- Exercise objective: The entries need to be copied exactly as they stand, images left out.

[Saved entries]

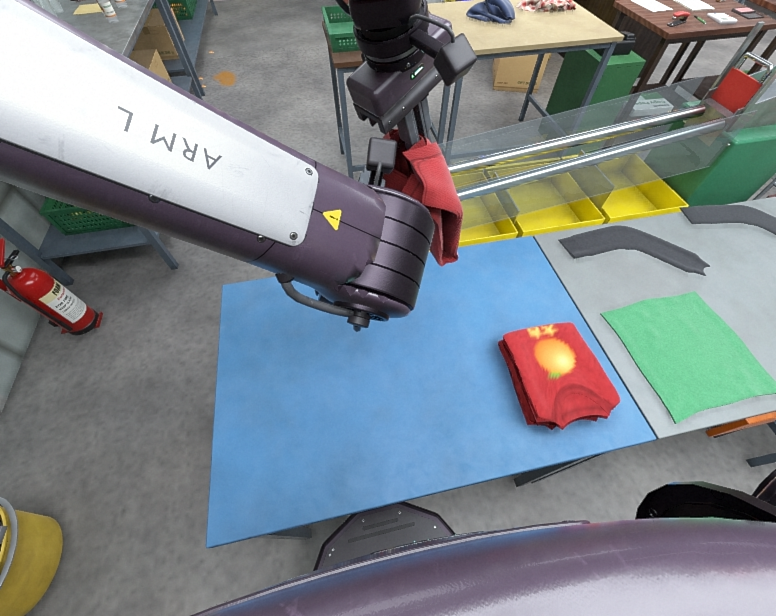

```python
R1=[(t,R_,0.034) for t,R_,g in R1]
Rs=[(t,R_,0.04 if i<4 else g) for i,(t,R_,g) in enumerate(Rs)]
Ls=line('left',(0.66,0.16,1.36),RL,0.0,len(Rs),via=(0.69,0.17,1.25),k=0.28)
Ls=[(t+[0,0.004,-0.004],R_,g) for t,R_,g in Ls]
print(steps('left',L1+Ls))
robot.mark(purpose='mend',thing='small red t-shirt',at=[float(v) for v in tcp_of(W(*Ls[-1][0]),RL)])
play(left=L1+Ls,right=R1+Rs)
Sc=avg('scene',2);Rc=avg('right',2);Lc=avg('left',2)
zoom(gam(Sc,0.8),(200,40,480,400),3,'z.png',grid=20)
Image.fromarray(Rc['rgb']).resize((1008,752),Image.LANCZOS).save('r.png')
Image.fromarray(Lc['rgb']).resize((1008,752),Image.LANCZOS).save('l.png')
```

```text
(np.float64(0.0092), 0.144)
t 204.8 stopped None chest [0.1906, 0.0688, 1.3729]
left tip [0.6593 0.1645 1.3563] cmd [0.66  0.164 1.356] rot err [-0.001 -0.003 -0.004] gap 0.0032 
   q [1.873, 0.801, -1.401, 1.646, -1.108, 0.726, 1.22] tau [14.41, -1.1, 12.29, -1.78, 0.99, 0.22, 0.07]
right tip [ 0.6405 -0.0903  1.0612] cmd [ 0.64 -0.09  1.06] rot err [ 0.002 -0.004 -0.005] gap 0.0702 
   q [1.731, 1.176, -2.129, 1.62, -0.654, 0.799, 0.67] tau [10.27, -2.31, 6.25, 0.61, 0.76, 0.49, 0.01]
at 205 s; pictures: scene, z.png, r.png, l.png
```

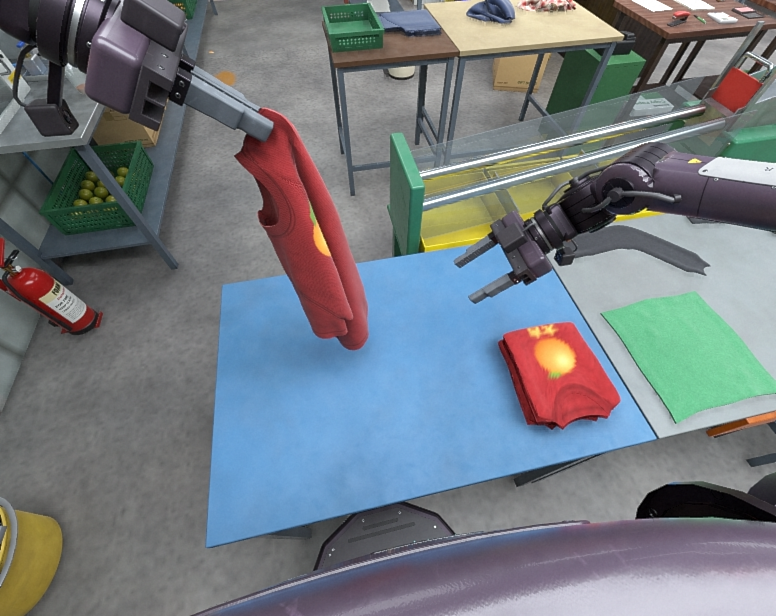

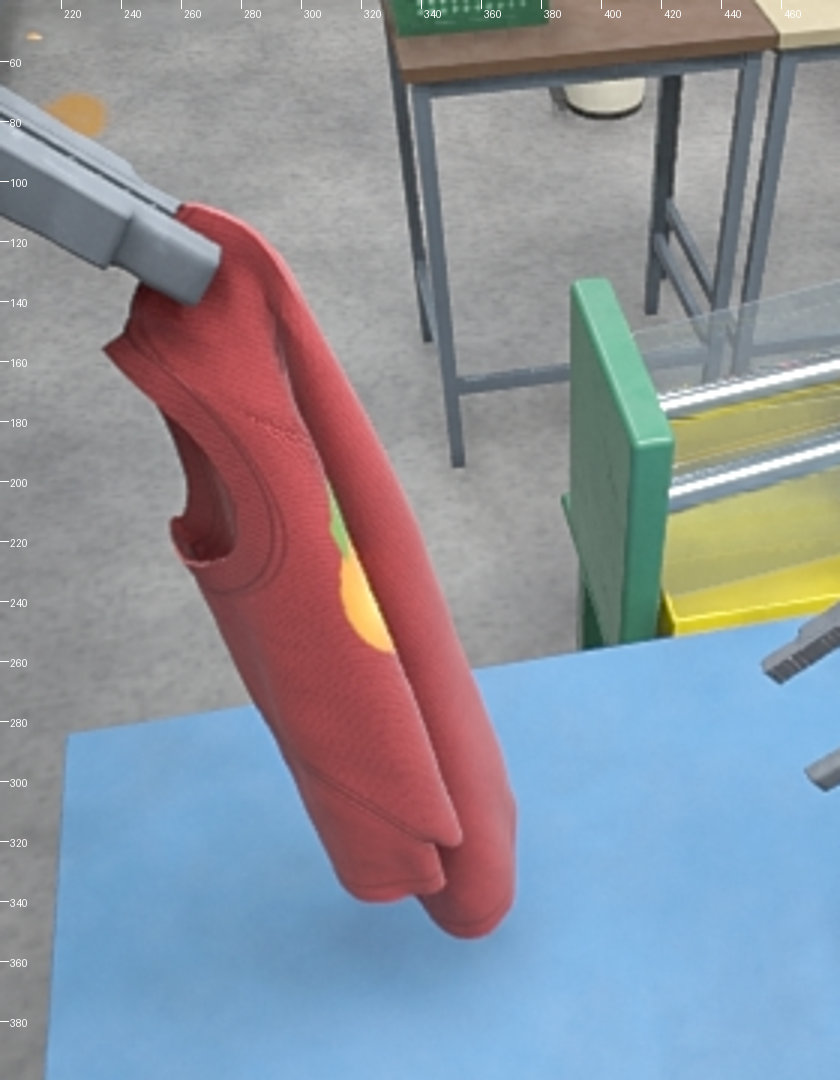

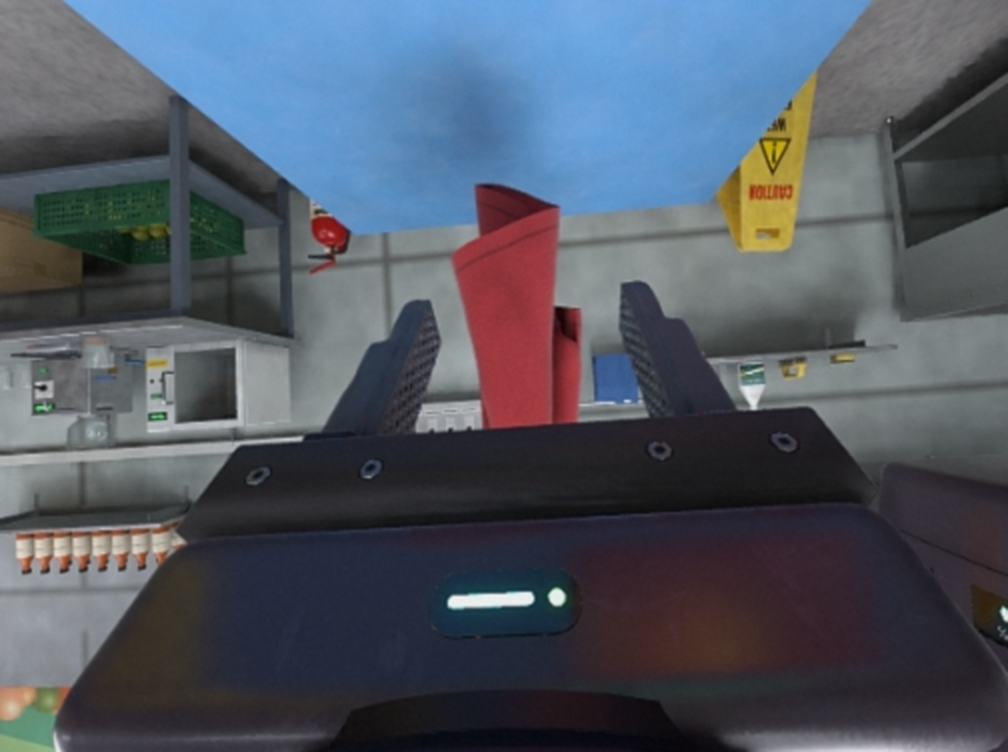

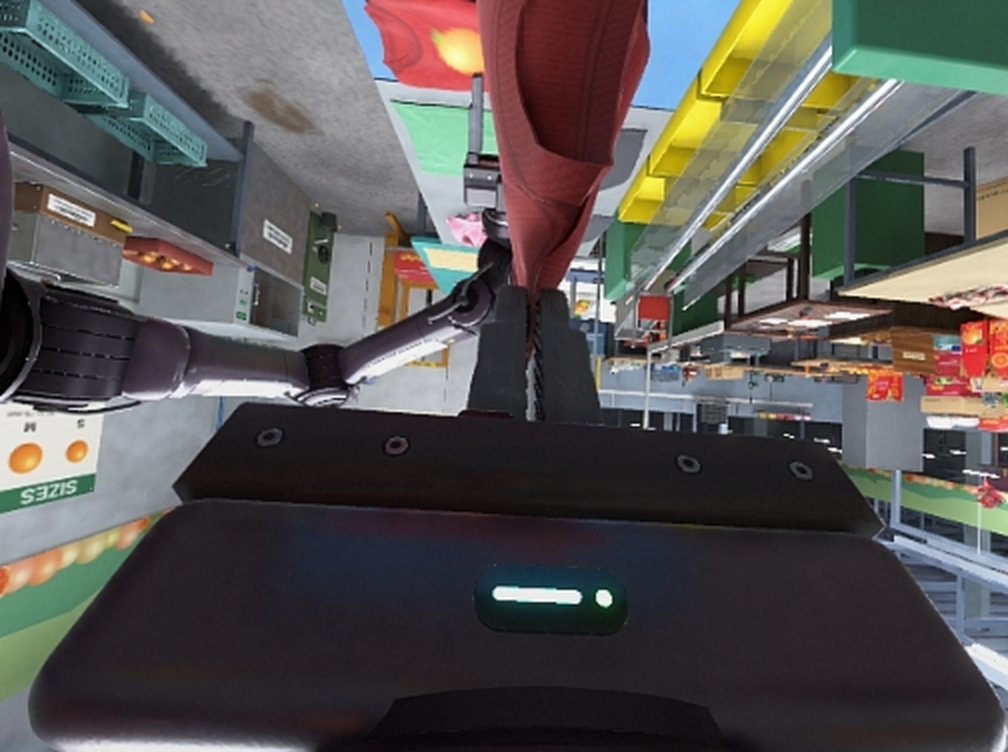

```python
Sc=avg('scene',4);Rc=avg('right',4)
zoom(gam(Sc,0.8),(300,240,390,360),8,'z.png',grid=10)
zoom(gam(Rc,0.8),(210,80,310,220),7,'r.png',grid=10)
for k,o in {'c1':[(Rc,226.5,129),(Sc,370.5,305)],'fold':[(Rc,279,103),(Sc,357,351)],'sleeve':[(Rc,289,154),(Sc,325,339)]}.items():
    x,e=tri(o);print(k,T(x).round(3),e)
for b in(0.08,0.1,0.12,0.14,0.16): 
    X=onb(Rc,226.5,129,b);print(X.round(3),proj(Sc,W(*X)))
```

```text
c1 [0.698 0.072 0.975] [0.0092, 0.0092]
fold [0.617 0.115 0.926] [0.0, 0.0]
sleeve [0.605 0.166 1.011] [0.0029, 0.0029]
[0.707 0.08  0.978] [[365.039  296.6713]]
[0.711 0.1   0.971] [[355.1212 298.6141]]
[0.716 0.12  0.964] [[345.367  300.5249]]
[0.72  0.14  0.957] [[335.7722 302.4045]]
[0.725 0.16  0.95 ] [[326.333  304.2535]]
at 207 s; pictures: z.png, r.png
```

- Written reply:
```python
R1=[(t,R_,0.034) for t,R_,g in R1]
Rs=[(t,R_,0.04 if i<4 else g) for i,(t,R_,g) in enumerate(Rs)]
Ls=line('left',(0.66,0.16,1.36),RL,0.0,len(Rs),via=(0.69,0.17,1.25),k=0.28)
Ls=[(t+[0,0.004,-0.004],R_,g) for t,R_,g in Ls]
print(steps('left',L1+Ls))
robot.mark(purpose='mend',thing='small red t-shirt',at=[float(v) for v in tcp_of(W(*Ls[-1][0]),RL)])
play(left=L1+Ls,right=R1+Rs)
Sc=avg('scene',2);Rc=avg('right',2);Lc=avg('left',2)
zoom(gam(Sc,0.8),(200,40,480,400),3,'z.png',grid=20)
Image.fromarray(Rc['rgb']).resize((1008,752),Image.LANCZOS).save('r.png')
Image.fromarray(Lc['rgb']).resize((1008,752),Image.LANCZOS).save('l.png')
```

```text
(np.float64(0.0092), 0.144)
t 204.8 stopped None chest [0.1906, 0.0688, 1.3729]
left tip [0.6593 0.1645 1.3563] cmd [0.66  0.164 1.356] rot err [-0.001 -0.003 -0.004] gap 0.0032 
   q [1.873, 0.801, -1.401, 1.646, -1.108, 0.726, 1.22] tau [14.41, -1.1, 12.29, -1.78, 0.99, 0.22, 0.07]
right tip [ 0.6405 -0.0903  1.0612] cmd [ 0.64 -0.09  1.06] rot err [ 0.002 -0.004 -0.005] gap 0.0702 
   q [1.731, 1.176, -2.129, 1.62, -0.654, 0.799, 0.67] tau [10.27, -2.31, 6.25, 0.61, 0.76, 0.49, 0.01]
at 205 s; pictures: scene, z.png, r.png, l.png
```





```python
Sc=avg('scene',4);Rc=avg('right',4)
zoom(gam(Sc,0.8),(300,240,390,360),8,'z.png',grid=10)
zoom(gam(Rc,0.8),(210,80,310,220),7,'r.png',grid=10)
for k,o in {'c1':[(Rc,226.5,129),(Sc,370.5,305)],'fold':[(Rc,279,103),(Sc,357,351)],'sleeve':[(Rc,289,154),(Sc,325,339)]}.items():
    x,e=tri(o);print(k,T(x).round(3),e)
for b in(0.08,0.1,0.12,0.14,0.16): 
    X=onb(Rc,226.5,129,b);print(X.round(3),proj(Sc,W(*X)))
```

```text
c1 [0.698 0.072 0.975] [0.0092, 0.0092]
fold [0.617 0.115 0.926] [0.0, 0.0]
sleeve [0.605 0.166 1.011] [0.0029, 0.0029]
[0.707 0.08  0.978] [[365.039  296.6713]]
[0.711 0.1   0.971] [[355.1212 298.6141]]
[0.716 0.12  0.964] [[345.367  300.5249]]
[0.72  0.14  0.957] [[335.7722 302.4045]]
[0.725 0.16  0.95 ] [[326.333  304.2535]]
at 207 s; pictures: z.png, r.png
```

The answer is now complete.